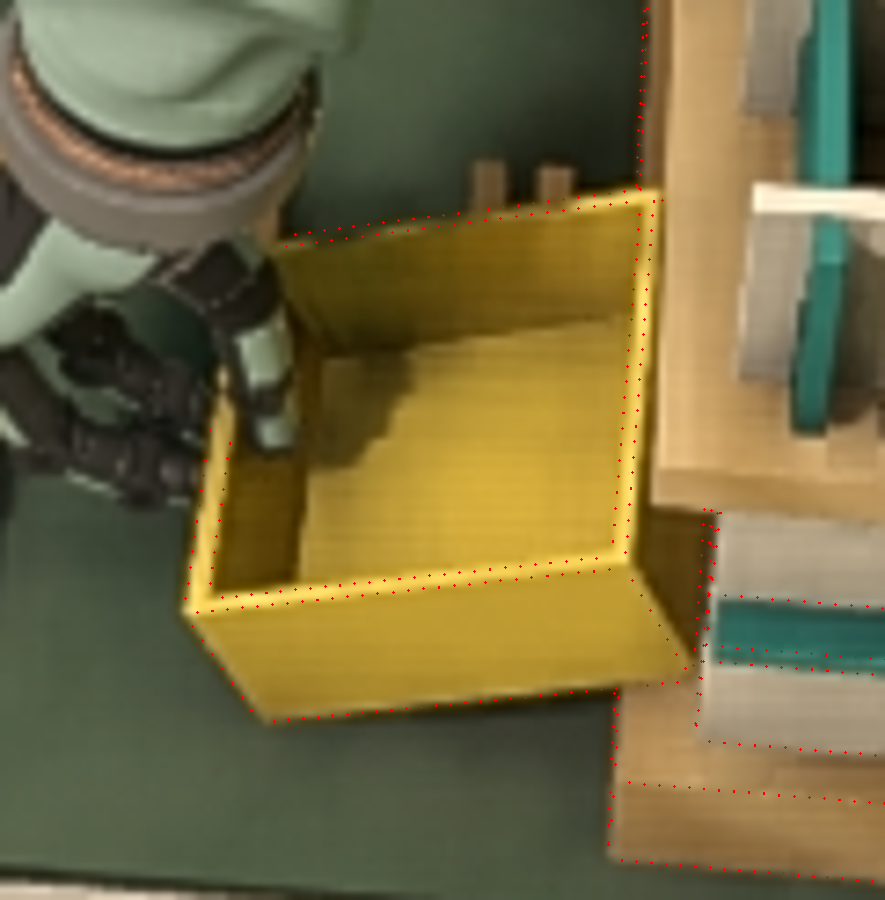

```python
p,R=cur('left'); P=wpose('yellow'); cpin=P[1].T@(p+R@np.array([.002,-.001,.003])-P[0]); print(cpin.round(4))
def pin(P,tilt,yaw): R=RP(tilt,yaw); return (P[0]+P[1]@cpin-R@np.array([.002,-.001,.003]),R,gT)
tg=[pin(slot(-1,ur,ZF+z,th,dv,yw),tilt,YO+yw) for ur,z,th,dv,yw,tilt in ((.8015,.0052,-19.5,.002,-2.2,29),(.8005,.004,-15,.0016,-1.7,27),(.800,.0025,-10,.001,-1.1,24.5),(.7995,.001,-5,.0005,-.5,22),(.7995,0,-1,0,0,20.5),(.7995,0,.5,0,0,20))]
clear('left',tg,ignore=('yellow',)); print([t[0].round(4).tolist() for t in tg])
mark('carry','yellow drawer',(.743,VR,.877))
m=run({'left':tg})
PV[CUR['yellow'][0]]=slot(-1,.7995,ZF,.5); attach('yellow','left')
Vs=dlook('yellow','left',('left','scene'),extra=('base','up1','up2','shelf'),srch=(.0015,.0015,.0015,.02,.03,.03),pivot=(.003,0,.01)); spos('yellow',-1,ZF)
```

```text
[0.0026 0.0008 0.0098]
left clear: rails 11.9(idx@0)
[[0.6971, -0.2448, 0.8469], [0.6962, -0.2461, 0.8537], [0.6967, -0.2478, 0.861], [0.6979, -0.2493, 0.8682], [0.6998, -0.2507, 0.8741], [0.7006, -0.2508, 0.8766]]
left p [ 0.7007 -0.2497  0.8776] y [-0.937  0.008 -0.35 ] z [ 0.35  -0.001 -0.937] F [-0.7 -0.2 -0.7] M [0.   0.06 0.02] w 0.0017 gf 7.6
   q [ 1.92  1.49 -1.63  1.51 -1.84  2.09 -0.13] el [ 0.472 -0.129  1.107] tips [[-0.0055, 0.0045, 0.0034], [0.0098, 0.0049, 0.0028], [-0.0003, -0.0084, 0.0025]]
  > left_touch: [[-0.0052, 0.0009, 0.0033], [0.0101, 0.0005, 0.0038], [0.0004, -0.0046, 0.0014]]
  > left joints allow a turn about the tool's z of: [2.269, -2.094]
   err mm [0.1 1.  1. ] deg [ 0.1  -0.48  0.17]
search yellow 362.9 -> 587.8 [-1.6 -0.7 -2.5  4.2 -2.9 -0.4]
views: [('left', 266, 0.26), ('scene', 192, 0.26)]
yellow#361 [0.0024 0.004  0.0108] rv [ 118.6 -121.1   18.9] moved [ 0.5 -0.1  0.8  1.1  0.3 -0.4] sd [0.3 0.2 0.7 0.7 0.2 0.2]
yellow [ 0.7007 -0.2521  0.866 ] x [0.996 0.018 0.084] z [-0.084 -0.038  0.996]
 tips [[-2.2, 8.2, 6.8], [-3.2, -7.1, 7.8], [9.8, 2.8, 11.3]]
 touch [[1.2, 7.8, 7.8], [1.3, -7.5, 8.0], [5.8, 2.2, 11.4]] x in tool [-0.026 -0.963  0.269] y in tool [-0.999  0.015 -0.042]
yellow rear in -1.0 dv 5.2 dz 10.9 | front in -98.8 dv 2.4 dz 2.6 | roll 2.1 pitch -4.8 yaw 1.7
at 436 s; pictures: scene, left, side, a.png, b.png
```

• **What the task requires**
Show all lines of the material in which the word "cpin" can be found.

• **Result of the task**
p,R=cur('left'); P=wpose('yellow'); cpin=P[1].T@(p+R@np.array([.002,-.001,.003])-P[0]); print(cpin.round(4))
def pin(P,tilt,yaw): R=RP(tilt,yaw); return (P[0]+P[1]@cpin-R@np.array([.002,-.001,.003]),R,gT)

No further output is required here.